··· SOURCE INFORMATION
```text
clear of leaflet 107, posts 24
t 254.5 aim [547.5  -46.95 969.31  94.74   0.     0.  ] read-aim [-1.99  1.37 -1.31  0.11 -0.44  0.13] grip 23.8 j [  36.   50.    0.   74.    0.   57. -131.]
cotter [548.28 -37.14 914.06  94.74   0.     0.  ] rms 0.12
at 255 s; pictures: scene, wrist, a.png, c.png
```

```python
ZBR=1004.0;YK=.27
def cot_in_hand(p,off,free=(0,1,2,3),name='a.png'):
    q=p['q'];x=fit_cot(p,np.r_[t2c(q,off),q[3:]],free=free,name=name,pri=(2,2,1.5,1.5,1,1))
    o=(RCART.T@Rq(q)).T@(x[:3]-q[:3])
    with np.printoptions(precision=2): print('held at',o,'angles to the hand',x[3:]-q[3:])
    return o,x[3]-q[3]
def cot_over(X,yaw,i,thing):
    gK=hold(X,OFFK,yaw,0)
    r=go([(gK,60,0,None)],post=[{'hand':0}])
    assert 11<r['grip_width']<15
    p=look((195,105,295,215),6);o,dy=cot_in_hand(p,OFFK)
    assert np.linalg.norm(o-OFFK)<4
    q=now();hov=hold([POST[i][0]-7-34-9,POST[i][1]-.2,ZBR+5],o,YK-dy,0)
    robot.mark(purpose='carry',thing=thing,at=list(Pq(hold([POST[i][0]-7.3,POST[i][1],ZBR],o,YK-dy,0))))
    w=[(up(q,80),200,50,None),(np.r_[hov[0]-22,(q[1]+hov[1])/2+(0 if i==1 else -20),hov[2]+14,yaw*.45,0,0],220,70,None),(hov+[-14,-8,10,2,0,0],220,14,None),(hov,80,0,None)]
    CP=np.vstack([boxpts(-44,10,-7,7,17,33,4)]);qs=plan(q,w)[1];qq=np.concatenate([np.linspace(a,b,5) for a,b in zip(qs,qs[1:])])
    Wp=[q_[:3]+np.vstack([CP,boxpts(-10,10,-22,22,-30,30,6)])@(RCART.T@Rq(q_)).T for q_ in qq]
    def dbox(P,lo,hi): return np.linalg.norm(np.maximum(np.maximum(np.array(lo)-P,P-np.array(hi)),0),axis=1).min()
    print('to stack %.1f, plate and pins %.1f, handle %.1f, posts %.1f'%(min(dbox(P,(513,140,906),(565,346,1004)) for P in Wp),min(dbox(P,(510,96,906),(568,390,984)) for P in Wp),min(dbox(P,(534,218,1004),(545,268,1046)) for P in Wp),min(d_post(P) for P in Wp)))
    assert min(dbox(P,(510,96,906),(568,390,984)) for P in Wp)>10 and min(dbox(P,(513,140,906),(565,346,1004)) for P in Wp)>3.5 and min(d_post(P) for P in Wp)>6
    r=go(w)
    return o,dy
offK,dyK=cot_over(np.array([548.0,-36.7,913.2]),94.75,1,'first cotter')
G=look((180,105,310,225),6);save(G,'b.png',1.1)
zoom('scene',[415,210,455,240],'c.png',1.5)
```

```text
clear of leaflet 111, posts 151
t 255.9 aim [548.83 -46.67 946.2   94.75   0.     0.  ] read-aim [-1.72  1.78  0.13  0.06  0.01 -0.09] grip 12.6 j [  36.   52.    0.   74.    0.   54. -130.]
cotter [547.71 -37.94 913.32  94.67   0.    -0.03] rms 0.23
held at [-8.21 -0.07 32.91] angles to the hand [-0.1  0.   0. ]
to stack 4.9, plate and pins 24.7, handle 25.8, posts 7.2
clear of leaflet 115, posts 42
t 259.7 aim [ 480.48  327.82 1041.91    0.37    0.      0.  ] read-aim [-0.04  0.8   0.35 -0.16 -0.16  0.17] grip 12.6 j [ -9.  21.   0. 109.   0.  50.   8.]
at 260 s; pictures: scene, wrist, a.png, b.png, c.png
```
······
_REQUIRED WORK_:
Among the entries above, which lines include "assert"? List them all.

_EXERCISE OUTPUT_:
    assert 11<r['grip_width']<15
    assert np.linalg.norm(o-OFFK)<4
    assert min(dbox(P,(510,96,906),(568,390,984)) for P in Wp)>10 and min(dbox(P,(513,140,906),(565,346,1004)) for P in Wp)>3.5 and min(d_post(P) for P in Wp)>6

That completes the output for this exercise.